Page:Langlois - Anecdotes pathétiques et plaisantes, 1915.djvu/82

La bibliothèque libre.
Cette page a été validée par deux contributeurs.
80
anecdotes pathétiques et plaisantes

La revanche du turco.

Un turco eut la bonne fortune de capturer un officier allemand. Il le désarma soigneusement, et c’est avec une fierté légitime qu’il le ramenait sur l’arriére, lorsque l’officier, violent et colérique, injuria notre turco. Celui-ci se demanda d’abord s’il allait abattre comme une bête cet énerguméne. Il fit mieux : il l’humilia. Et, à ses yeux, l’humiliation la plus complète qu’il pouvait infliger à son insulteur fut de l’obliger à porter son sac et tout son fourniment.
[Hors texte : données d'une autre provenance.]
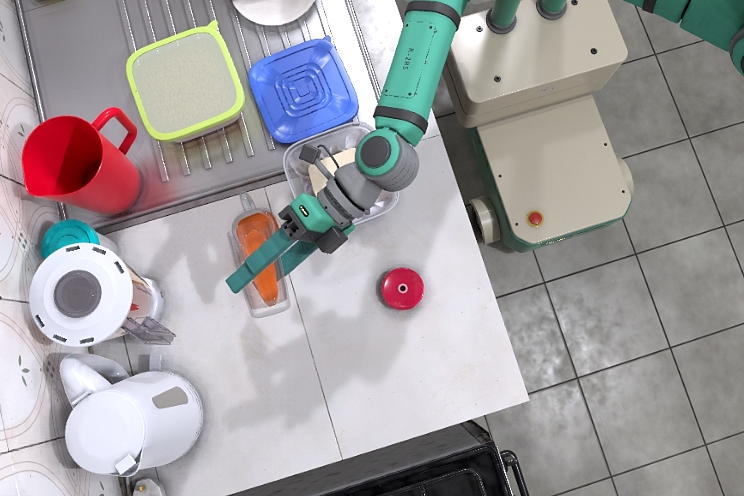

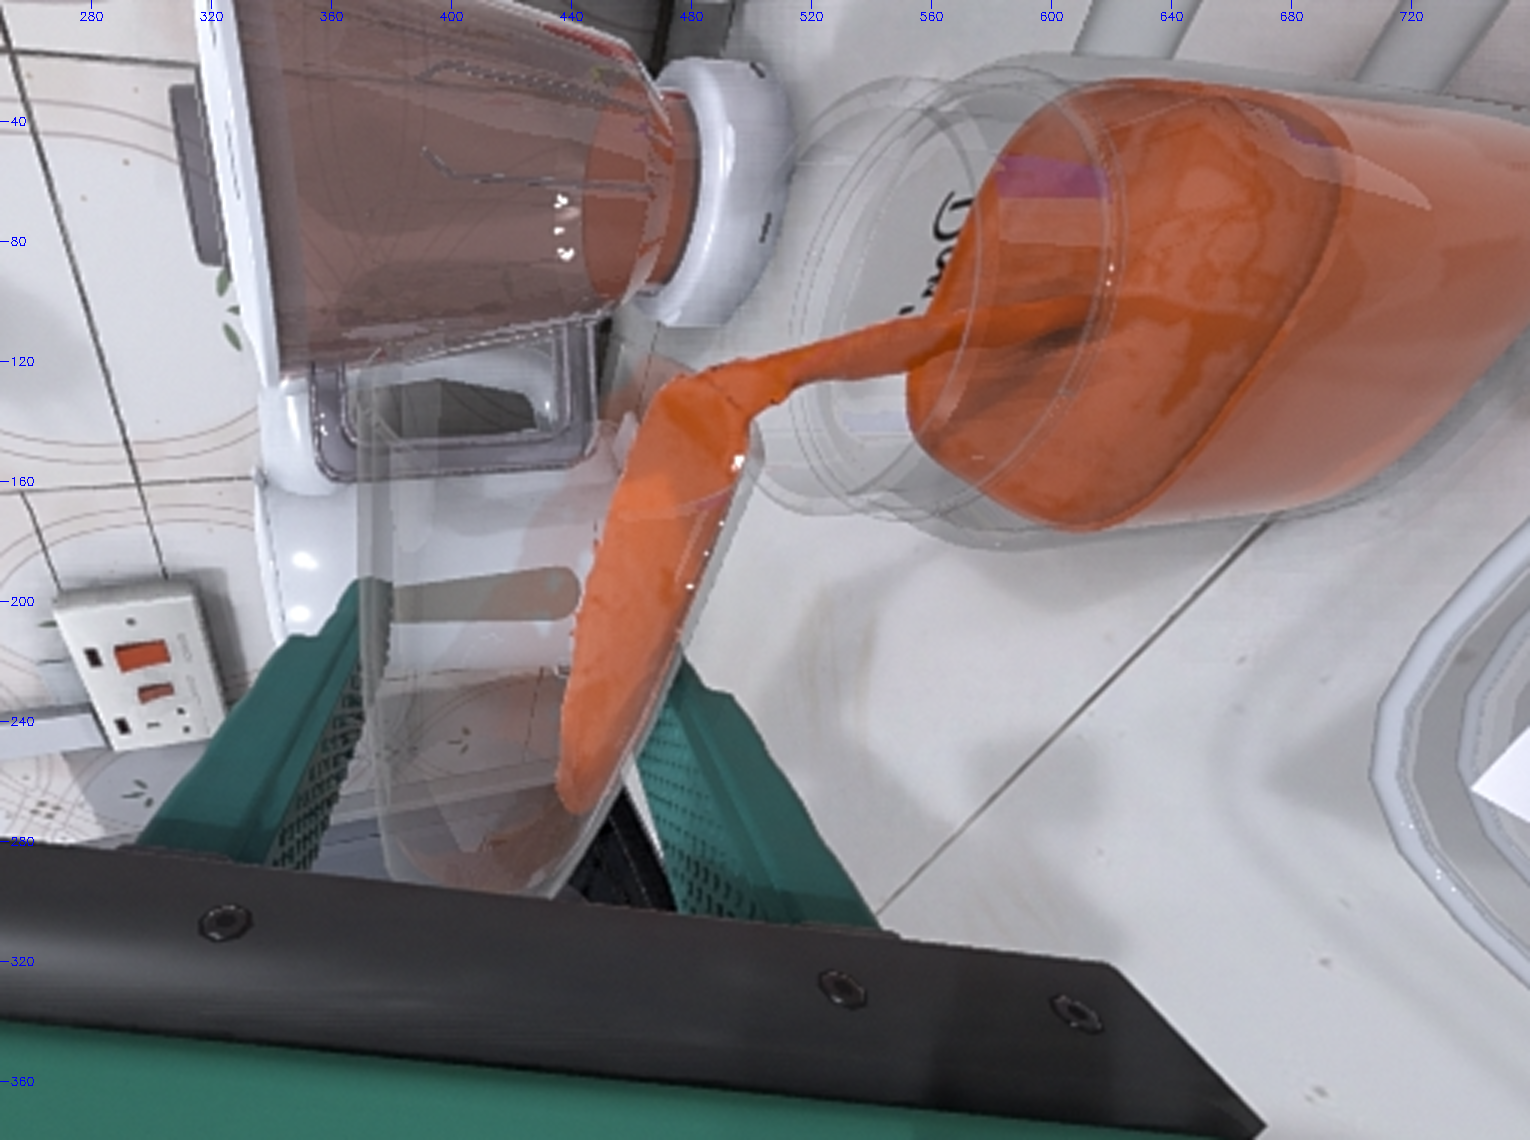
Sous la menace de la fine aiguille du lebel, le Prussien dut s’exécuter, et c’est en triomphateur que le turco le conduisit au camp… après l’avoir coiffé de sa gamelle. Bonne histoire qui fait la joie de ces naïfs enfants ! Mais disons-nous qu’il faut avoir une belle âme pour oser faire des « blagues » de caserne alors qu’autour de soi butinent mille abeilles de plomb.


Amadou, tirailleur sénégalais[1].

Amadou est un tirailleur sénégalais, originaire de Dakar, couleur de nuit, avec des yeux qui brillent comme des étoiles.

Blessé au cours d’un des récents combats autour d’Arras, il est soigné dans un hôpital auxiliaire, un véritable palais, sur une hauteur de la banlieue la plus proche de Paris.

Amadou n’admet pas les détours et les manières de la guerre moderne. Par exemple, il ne comprend pas qu’il y ait dans une bataille des moments où le meilleur soldat doive se coucher pour laisser passer les balles.

  1. Raconté par Jean Aubrat dans la Liberté.